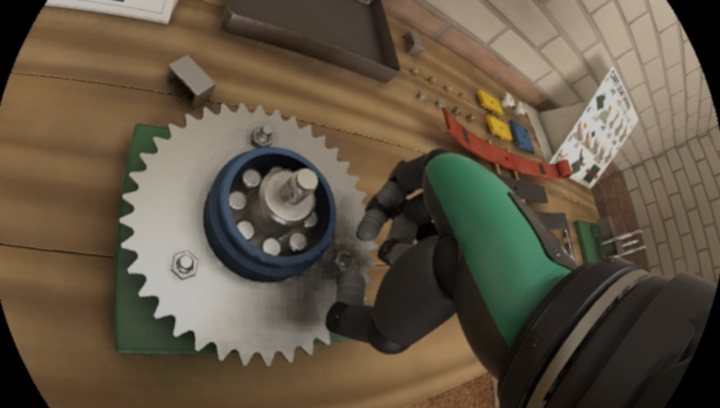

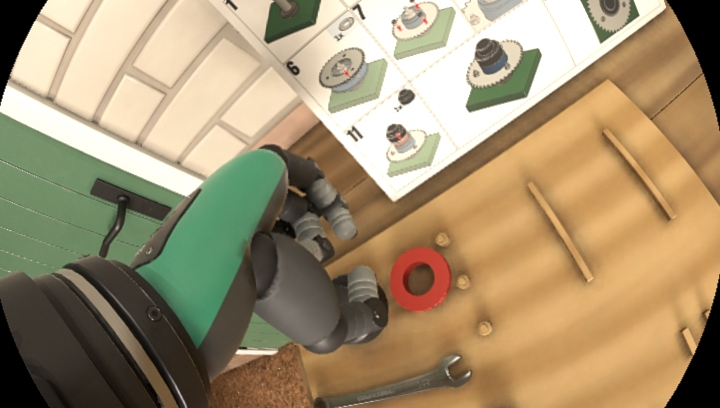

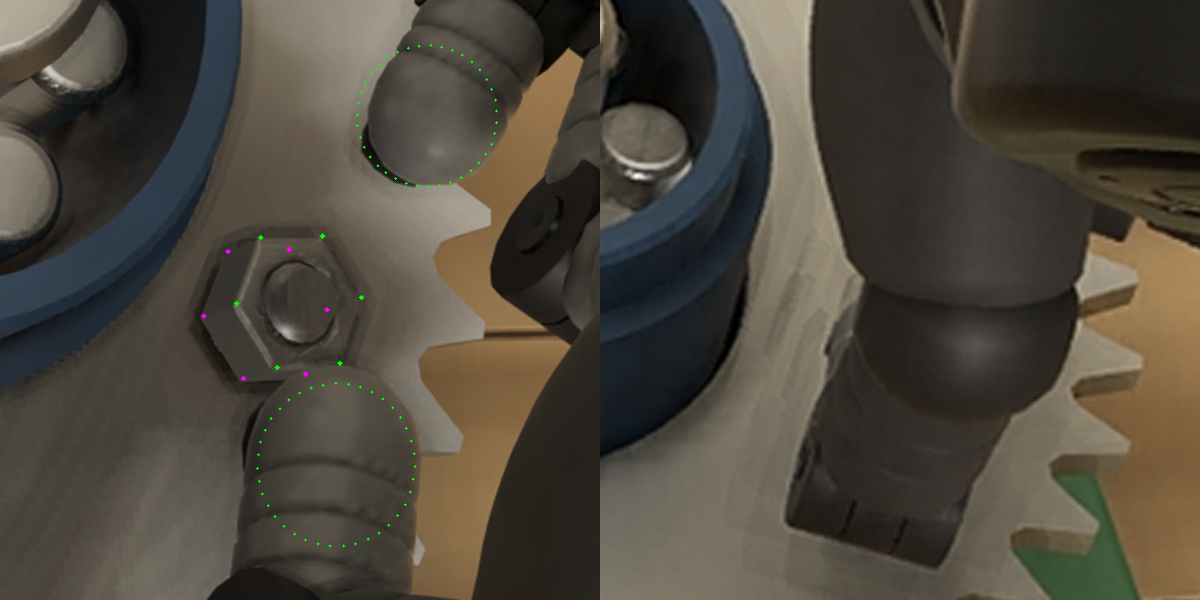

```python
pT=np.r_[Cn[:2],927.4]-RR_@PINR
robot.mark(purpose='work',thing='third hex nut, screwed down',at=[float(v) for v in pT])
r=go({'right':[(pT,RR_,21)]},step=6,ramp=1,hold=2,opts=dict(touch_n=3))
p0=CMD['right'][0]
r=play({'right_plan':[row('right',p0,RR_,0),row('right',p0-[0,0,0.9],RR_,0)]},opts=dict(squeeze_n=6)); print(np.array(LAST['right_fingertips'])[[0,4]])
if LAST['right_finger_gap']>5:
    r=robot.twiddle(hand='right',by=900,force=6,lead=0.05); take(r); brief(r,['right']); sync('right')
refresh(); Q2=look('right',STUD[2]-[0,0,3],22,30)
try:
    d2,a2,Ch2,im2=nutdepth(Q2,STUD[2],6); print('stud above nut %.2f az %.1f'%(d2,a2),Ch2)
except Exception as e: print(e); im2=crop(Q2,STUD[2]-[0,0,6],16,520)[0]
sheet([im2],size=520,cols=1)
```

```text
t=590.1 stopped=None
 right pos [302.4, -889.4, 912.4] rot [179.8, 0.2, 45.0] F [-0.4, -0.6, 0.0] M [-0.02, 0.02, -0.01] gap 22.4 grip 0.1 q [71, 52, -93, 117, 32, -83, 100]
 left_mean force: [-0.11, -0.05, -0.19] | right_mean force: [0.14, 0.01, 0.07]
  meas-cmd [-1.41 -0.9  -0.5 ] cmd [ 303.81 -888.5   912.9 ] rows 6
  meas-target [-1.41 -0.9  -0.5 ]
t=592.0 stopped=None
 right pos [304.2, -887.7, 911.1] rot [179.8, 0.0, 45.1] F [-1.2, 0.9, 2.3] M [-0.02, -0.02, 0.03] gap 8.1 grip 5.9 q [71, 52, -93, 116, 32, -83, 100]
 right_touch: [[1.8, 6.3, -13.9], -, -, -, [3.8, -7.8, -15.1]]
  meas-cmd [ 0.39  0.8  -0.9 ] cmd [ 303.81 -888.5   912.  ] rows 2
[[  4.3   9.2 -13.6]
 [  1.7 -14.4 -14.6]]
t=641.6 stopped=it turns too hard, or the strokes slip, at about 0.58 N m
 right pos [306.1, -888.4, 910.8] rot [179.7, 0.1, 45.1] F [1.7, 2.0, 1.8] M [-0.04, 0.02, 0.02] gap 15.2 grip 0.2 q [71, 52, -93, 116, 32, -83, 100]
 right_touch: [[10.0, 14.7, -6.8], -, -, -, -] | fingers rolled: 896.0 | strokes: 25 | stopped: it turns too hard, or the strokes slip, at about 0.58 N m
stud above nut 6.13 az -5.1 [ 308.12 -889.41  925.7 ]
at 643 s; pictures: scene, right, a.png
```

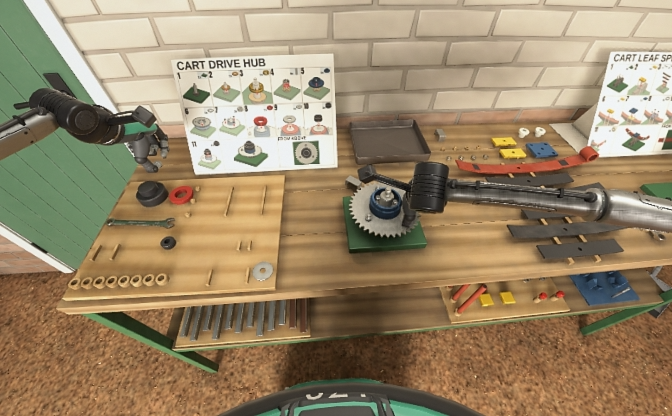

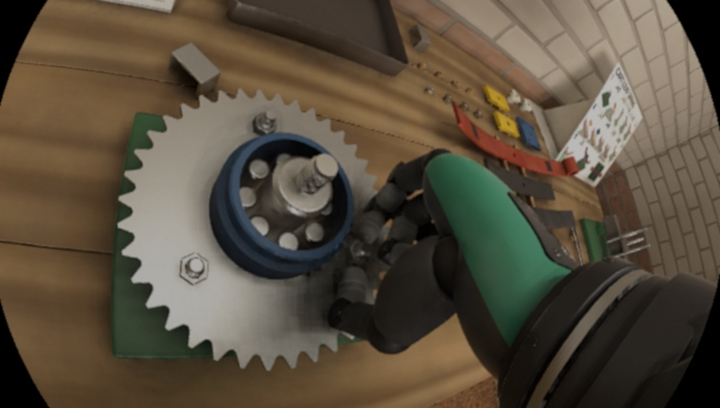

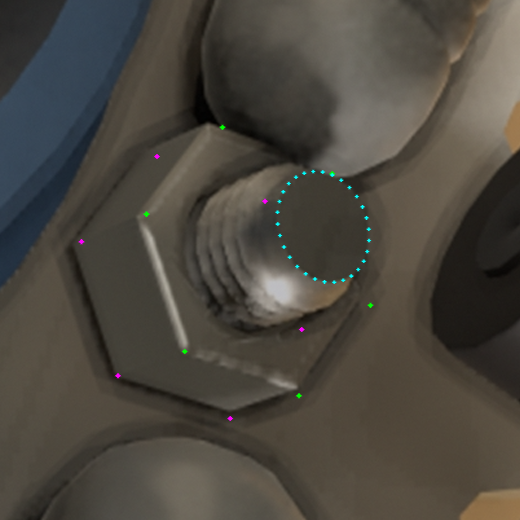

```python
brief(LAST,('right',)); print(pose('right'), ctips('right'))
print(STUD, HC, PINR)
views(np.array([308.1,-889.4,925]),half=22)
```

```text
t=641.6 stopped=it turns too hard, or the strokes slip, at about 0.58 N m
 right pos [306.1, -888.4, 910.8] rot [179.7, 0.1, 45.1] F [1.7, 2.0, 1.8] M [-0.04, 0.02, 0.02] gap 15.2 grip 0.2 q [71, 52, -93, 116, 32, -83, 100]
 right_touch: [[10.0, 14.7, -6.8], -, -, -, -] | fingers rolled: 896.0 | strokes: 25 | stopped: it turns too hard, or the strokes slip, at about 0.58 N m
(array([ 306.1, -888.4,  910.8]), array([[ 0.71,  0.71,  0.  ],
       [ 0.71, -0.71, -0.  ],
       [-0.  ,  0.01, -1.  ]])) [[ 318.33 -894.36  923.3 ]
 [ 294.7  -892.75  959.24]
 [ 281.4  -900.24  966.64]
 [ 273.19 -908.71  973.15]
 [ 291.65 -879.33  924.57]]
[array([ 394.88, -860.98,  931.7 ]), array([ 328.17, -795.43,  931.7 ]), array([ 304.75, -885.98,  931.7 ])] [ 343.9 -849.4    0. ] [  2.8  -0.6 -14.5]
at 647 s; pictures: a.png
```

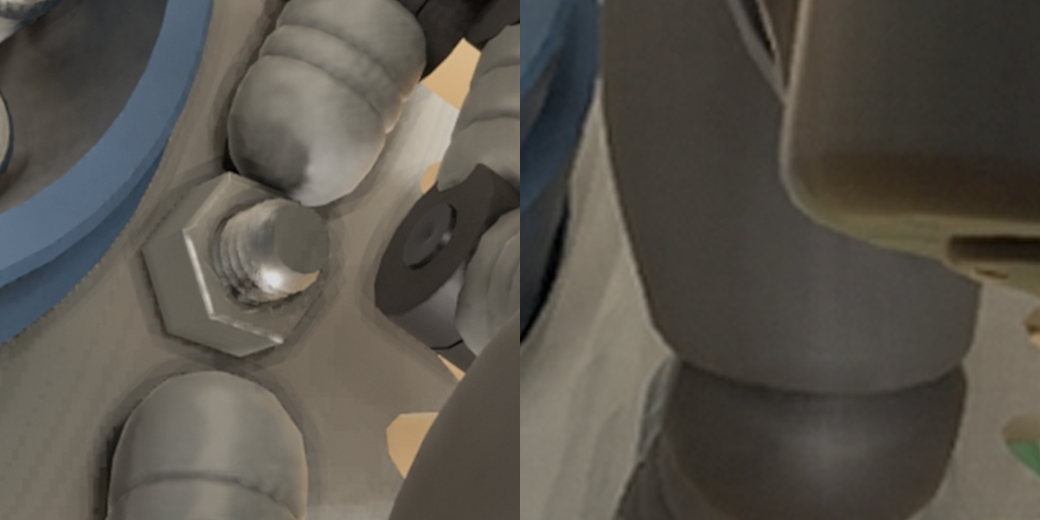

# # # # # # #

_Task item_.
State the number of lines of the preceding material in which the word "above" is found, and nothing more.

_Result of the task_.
2